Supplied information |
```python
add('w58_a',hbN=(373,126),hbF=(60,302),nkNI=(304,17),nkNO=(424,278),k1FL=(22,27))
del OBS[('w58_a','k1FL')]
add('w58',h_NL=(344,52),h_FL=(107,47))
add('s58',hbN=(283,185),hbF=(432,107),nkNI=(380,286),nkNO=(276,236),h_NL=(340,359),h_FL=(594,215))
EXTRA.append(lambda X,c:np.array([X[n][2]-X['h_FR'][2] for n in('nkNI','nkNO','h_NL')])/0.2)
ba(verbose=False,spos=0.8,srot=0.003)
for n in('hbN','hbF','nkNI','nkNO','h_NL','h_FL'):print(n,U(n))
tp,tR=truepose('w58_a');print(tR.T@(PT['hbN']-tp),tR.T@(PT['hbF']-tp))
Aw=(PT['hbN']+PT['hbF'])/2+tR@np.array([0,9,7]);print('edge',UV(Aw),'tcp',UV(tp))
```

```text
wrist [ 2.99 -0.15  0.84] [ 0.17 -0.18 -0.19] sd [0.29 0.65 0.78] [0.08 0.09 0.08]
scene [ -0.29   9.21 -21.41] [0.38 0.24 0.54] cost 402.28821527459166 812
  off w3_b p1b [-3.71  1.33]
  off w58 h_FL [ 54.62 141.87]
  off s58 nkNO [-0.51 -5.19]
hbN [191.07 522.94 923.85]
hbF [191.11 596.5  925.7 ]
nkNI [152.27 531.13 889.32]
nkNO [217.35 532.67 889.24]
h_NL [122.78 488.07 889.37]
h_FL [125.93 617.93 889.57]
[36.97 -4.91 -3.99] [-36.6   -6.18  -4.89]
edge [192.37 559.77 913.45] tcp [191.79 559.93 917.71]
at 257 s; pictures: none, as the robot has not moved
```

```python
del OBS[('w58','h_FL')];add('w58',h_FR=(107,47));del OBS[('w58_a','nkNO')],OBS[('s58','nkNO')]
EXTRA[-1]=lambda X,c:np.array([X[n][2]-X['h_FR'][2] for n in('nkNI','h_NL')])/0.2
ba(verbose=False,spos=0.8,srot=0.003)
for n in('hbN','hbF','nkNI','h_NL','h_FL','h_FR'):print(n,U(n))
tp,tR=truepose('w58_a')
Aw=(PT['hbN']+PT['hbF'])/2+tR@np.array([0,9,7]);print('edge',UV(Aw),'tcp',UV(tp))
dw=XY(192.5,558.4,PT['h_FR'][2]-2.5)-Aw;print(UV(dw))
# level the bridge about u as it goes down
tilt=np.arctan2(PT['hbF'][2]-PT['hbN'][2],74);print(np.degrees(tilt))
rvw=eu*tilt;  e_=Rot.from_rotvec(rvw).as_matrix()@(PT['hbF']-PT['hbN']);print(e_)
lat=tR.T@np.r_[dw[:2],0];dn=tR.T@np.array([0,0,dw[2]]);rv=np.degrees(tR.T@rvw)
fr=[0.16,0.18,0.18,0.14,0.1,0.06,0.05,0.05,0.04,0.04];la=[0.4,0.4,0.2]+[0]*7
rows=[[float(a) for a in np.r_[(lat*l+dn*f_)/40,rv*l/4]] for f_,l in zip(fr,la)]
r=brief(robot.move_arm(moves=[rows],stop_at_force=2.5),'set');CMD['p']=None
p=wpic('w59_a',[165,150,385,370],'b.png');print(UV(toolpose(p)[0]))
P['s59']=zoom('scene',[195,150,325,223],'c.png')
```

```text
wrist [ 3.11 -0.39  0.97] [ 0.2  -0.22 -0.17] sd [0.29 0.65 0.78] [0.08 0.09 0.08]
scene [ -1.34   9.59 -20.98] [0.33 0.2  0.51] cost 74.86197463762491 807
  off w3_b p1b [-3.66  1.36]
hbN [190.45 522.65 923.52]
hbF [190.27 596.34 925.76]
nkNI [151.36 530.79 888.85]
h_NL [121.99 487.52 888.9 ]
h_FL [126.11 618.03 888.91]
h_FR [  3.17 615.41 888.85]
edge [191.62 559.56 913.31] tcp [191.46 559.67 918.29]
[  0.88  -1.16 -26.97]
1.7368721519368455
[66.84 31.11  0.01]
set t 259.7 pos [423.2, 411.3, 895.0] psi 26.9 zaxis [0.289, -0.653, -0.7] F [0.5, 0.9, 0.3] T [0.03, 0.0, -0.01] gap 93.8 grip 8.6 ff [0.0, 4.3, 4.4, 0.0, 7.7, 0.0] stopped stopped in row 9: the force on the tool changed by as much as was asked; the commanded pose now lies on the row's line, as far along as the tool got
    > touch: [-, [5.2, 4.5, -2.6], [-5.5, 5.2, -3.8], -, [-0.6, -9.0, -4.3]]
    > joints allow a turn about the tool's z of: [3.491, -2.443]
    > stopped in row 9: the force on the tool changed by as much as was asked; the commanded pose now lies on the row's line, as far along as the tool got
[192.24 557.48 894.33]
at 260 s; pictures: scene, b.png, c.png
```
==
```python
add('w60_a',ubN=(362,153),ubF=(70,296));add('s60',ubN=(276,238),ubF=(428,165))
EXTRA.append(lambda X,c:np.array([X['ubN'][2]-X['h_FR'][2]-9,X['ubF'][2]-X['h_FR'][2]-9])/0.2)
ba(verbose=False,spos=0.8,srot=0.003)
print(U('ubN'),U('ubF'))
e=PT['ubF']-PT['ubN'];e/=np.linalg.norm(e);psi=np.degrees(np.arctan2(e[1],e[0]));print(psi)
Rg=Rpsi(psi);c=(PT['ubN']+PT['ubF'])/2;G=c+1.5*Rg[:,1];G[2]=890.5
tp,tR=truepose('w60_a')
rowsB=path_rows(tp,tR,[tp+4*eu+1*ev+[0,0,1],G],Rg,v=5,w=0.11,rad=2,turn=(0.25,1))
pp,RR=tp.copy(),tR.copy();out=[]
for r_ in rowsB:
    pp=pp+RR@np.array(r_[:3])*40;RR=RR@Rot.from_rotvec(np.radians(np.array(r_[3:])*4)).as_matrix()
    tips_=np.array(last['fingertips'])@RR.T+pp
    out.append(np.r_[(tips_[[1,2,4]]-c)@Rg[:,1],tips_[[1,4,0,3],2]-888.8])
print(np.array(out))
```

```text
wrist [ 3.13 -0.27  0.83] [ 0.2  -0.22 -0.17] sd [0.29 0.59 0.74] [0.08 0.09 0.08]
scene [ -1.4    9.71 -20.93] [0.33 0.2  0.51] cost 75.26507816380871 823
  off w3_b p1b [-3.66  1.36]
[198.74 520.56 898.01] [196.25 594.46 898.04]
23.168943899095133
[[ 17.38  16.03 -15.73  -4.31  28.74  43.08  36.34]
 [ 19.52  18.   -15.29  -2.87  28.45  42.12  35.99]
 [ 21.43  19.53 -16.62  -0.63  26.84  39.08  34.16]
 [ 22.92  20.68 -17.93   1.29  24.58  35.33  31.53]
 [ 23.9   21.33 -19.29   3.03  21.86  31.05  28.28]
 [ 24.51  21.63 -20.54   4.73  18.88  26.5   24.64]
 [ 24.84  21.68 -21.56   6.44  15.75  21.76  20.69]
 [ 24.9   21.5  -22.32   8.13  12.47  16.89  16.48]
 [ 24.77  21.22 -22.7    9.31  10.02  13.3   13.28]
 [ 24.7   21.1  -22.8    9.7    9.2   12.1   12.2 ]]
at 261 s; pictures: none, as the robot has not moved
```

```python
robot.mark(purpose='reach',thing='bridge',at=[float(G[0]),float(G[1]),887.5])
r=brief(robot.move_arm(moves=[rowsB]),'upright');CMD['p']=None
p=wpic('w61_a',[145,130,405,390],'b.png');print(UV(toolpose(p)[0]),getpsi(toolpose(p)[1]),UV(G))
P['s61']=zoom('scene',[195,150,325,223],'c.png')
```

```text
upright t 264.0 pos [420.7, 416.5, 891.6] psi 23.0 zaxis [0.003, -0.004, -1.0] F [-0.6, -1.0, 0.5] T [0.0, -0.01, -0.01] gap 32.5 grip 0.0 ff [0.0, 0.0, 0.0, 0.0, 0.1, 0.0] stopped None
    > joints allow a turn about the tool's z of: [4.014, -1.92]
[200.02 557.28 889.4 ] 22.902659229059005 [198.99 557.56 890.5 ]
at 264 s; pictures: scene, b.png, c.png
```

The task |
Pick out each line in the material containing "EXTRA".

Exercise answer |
EXTRA.append(lambda X,c:np.array([X[n][2]-X['h_FR'][2] for n in('nkNI','nkNO','h_NL')])/0.2)
EXTRA[-1]=lambda X,c:np.array([X[n][2]-X['h_FR'][2] for n in('nkNI','h_NL')])/0.2
EXTRA.append(lambda X,c:np.array([X['ubN'][2]-X['h_FR'][2]-9,X['ubF'][2]-X['h_FR'][2]-9])/0.2)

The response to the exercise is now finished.